Наверху леди Мэри паковала чемодан и писала прощальное письмо родным. Кэткарт закончил текст, взял револьвер и поспешил в кустарник. Там еще побродил, размышляя бог знает о чем: наверняка о прошлом, — мучился угрызениями совести и горевал о погубившей его жизнь женщине. Вспомнил о символе любви — зеленоглазом коте, который женщина подарила ему на счастье! Но, умирая, не прижимал его к сердцу. Зашвырнул в кусты и приставил револьвер к голове.

Но что-то его останавливало. Не так! Не так! Он представил свой искалеченный череп: разбитая челюсть, лопнувшие глаза, кровь и жутко разбрызганные мозги. Пусть пуля аккуратно войдет в сердце. Даже в смерти он заботился о своей внешности. Вот так!
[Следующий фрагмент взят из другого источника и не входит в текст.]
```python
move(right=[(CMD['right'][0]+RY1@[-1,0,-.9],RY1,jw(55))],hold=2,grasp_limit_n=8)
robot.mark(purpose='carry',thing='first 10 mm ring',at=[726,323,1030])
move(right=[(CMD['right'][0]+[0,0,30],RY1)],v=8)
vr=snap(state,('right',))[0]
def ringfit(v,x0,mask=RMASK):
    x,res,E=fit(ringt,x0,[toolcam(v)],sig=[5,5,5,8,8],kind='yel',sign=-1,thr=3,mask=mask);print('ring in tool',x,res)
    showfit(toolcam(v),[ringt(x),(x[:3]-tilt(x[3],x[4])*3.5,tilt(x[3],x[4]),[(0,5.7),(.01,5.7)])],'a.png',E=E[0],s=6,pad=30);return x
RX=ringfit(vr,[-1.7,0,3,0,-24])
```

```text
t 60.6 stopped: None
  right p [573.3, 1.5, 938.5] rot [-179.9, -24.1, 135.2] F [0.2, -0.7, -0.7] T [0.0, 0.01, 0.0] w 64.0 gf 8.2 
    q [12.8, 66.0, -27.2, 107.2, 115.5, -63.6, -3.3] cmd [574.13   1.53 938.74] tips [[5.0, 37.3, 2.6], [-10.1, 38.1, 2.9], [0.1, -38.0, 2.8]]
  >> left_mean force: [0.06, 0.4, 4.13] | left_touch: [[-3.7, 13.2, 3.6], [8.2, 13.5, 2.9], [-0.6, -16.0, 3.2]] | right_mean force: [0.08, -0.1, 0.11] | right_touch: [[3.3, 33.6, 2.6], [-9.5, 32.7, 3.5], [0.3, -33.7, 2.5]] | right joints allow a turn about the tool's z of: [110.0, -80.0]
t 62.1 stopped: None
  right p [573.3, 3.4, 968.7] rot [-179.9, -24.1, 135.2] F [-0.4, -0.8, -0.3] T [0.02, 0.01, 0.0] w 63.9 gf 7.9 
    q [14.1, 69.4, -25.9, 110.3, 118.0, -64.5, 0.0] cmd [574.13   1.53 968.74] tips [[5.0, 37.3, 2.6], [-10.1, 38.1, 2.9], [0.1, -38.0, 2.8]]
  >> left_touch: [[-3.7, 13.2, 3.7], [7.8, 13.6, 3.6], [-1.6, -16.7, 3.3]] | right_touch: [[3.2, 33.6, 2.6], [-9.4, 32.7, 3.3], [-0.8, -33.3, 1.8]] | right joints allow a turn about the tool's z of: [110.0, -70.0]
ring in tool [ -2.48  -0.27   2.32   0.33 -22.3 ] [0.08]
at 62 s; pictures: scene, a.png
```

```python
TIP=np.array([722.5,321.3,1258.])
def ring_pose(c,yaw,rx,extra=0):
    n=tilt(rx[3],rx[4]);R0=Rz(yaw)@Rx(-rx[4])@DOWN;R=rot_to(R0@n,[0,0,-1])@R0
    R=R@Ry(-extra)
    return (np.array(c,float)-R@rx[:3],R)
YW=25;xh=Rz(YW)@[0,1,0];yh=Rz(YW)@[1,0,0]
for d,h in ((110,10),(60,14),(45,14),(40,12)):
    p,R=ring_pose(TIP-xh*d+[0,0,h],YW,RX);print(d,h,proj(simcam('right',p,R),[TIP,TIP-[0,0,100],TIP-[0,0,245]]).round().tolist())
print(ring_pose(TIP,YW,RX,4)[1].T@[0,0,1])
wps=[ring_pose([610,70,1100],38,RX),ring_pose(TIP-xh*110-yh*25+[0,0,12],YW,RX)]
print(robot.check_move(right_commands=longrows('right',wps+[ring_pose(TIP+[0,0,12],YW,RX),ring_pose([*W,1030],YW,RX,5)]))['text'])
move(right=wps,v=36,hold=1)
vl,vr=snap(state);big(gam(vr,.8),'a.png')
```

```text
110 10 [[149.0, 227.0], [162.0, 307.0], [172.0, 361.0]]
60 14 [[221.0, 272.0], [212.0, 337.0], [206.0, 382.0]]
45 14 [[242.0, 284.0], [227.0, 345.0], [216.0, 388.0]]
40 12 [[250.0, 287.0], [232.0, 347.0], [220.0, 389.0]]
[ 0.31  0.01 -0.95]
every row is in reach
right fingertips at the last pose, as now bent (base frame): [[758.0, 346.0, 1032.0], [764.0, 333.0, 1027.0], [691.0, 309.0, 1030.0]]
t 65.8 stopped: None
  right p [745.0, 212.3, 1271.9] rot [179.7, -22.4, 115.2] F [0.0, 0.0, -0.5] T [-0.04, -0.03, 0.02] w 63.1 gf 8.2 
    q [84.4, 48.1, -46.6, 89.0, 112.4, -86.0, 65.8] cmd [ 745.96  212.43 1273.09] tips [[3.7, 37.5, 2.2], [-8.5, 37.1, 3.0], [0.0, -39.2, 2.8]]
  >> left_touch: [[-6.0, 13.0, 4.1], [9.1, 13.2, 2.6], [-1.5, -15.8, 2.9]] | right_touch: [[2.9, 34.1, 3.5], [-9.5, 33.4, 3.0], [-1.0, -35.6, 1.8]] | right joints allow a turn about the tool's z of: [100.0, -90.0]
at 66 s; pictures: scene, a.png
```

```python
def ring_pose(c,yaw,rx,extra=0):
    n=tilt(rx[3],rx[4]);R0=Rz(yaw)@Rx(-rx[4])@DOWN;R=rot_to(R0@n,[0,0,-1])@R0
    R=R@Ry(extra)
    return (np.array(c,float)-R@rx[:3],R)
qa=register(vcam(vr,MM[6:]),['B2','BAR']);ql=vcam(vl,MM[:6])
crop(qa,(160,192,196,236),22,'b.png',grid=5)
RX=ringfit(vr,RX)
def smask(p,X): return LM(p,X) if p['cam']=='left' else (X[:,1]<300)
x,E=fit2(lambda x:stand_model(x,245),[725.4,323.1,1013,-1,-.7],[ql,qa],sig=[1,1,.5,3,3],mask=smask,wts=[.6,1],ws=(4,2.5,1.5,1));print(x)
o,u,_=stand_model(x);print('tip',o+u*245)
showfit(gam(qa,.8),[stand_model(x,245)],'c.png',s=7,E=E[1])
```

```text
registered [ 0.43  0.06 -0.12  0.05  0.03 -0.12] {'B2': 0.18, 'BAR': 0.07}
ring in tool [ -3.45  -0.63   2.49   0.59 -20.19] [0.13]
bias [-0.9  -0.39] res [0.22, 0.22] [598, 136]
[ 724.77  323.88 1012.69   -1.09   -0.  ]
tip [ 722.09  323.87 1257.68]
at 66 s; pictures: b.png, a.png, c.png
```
Кэткарт упер револьвер в грудь, нажал на спуск и со стоном рухнул на сырую землю. Оружие выпало из руки, пальцы скребли листву.

Услышавший выстрел егерь удивился, что браконьеры решились подойти так близко. Почему они не на болоте? Он подумал о зайцах, взял фонарь и вышел под моросящий дождь. Никого. Только сырая трава и капли с деревьев. Егерь всего лишь человек — решил, что уши его обманули, и вернулся в теплую постель. Миновала полночь. Затем час ночи.

Дождь стал не таким сильным. Но что там в кустарнике? Движение. Раненый шевельнулся, застонал, попытался подняться на ноги. Продрогший до костей, слабый от потери крови, трясущийся от вызванной раной лихорадки, он смутно помнил, что хотел с собой сделать. Шарящая рука нащупала рану. Он достал платок и прижал к ней. Скользя и спотыкаясь, встал. Платок упал на землю и остался лежать среди опавших листьев рядом с револьвером.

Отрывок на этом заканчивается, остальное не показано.